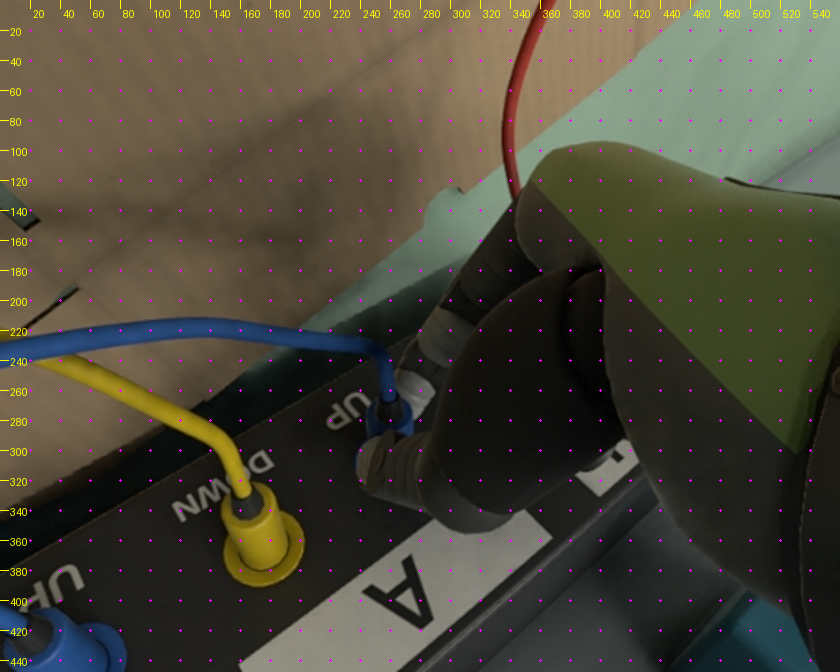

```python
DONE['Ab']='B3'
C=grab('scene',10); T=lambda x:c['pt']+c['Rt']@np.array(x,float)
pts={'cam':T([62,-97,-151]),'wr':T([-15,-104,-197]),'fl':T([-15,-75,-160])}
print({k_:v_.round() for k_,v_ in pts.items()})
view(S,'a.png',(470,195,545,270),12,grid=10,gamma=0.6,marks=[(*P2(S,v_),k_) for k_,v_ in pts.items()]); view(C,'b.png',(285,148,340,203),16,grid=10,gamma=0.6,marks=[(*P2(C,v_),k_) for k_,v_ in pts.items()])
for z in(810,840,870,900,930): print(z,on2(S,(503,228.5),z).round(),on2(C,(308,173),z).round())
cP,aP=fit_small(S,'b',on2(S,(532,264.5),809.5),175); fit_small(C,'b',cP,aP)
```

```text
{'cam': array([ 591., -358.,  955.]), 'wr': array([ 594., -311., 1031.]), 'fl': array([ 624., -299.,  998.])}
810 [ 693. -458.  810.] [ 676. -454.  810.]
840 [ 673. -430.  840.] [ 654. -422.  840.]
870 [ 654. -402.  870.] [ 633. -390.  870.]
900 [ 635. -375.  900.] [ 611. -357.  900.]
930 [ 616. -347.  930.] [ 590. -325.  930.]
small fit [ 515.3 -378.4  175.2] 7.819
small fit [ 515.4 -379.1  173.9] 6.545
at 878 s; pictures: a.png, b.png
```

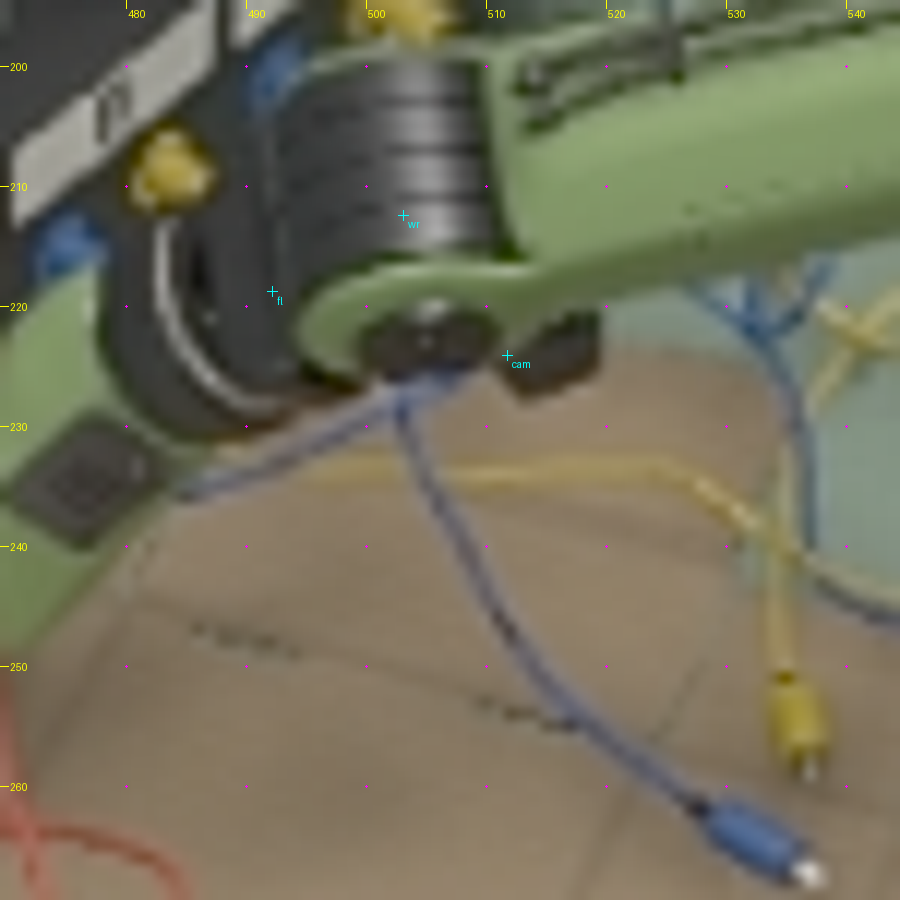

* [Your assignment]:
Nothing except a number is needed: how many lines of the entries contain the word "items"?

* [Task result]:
2